Route 115 is defined in section 415 of the California Streets and Highways Code. The definition omits the concurrency with Route 78 instead of duplicating that segment in the other route's definition in the code:

Route 115 is from:

(a) Route 8 southeasterly of Holtville to Route 78.

(b) Route 78 east of Brawley to Route 111 at Calipatria.

SR 115 begins with an interchange at I-8. It then heads northwest through the community of Date City and briefly enters the city of Holtville. Near its exit of the city, it intersects a few county roads before turning due north and continuing through rural Imperial County, eventually beginning an overlap with SR 78 and continuing west. East of Alamorio, SR 115 turns due north again, and intersects CR S26. After a few miles, the highway turns due west, reaching its north end in Calipatria at SR 111.

SR 115 is part of the California Freeway and Expressway System, but is not part of the National Highway System, a network of highways that are considered essential to the country's economy, defense, and mobility by the Federal Highway Administration. SR 115 is eligible for the State Scenic Highway System, but it is not officially designated as a scenic highway by the California Department of Transportation. In 2013, SR 115 had an annual average daily traffic (AADT) of 830 between Wirt Road and East Avenue, and 5,800 between the intersection of Walnut Avenue and 5th Street and the intersection of the highway with Holt Avenue, the latter of which was the highest AADT for the highway.

==History==
The routing from Brawley to Calipatria was added to the state highway system in 1933; following the completion of the road from Yuma to San Diego, increased tourism and growth led to the development of more highways in Imperial County, and the construction of the system was expected to aid in future growth, according to the Los Angeles Times. The northern section above SR 78 was legislatively defined as Route 187; the part of the highway south of Route 187 was defined as Route 201.

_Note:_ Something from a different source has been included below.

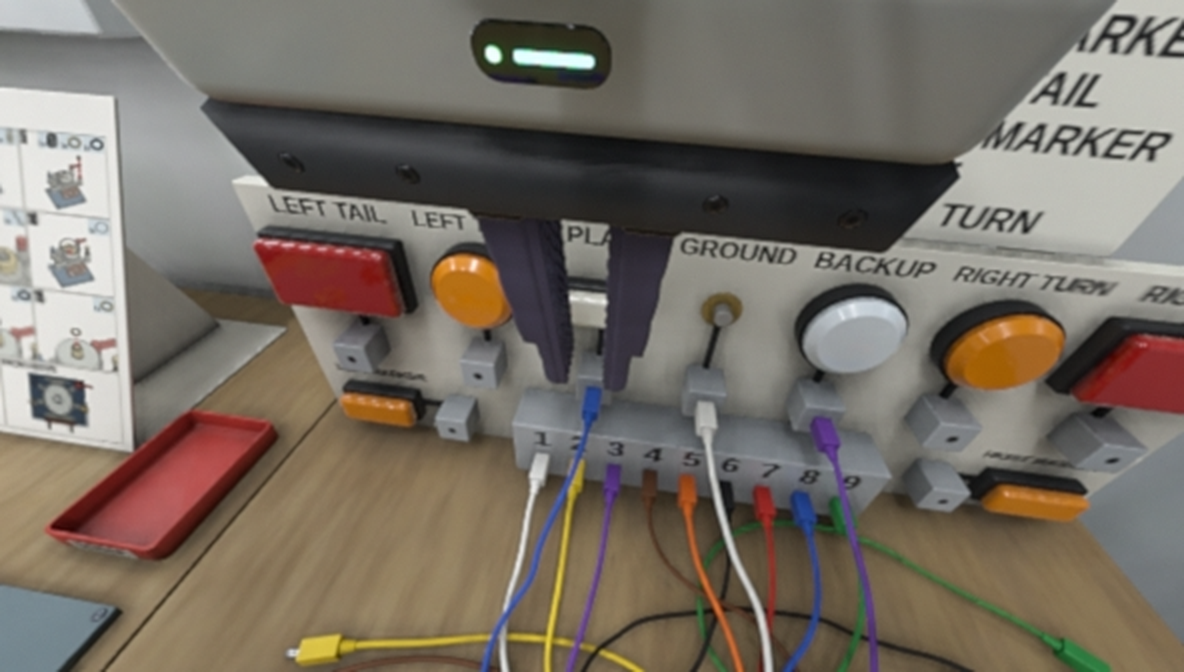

The roadway had been constructed by 1934, though the state described the majority of it as a "low type" road. The portion from Route 78 to US 80 was paved by 1938, and the entire road had been paved by 1940. By 1956, the routing was signed as Route 115. By 1961, the highway continued just west of Holtville to an intersection with US 80 (later I-8), where it ran concurrently with US 80 briefly before heading south to a junction with SR 98 in Bonds Corner.

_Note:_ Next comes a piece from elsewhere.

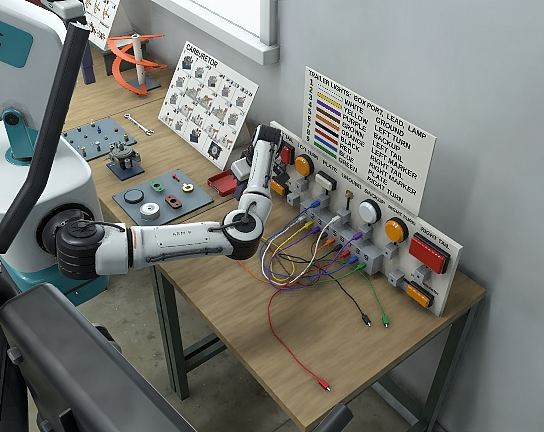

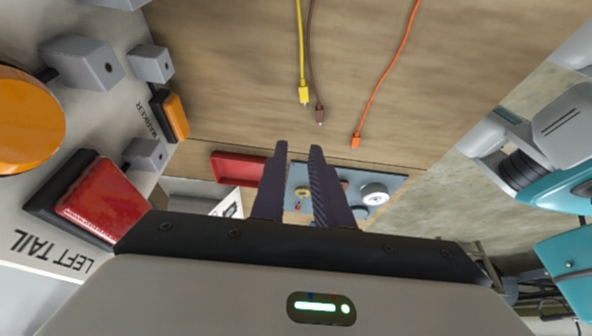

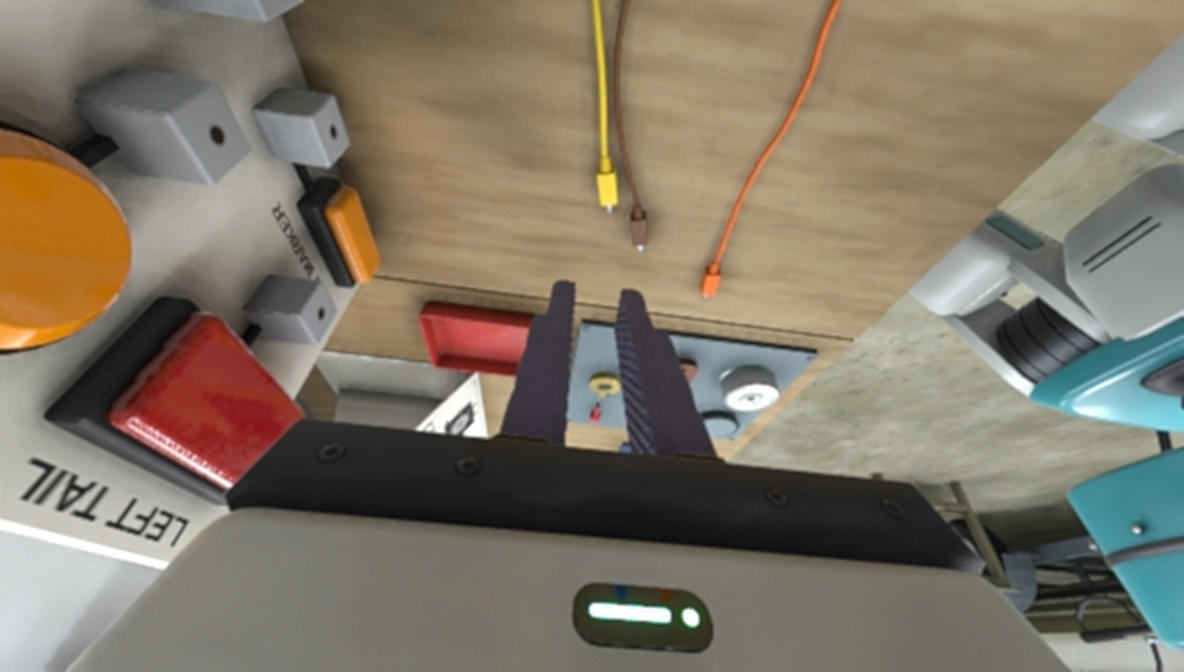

SR 115 was officially defined in the 1964 state highway renumbering. The segment south of SR 78 was altered in 1972; the portion between I-8 south to SR 98 near Bonds Corner was deleted, and the definition was clarified from "Route 8 near Holtville" to "Route 8 southeasterly of Holtville". By 1975, the routing of SR 115 had been adjusted to end at I-8, south of the old US 80 routing.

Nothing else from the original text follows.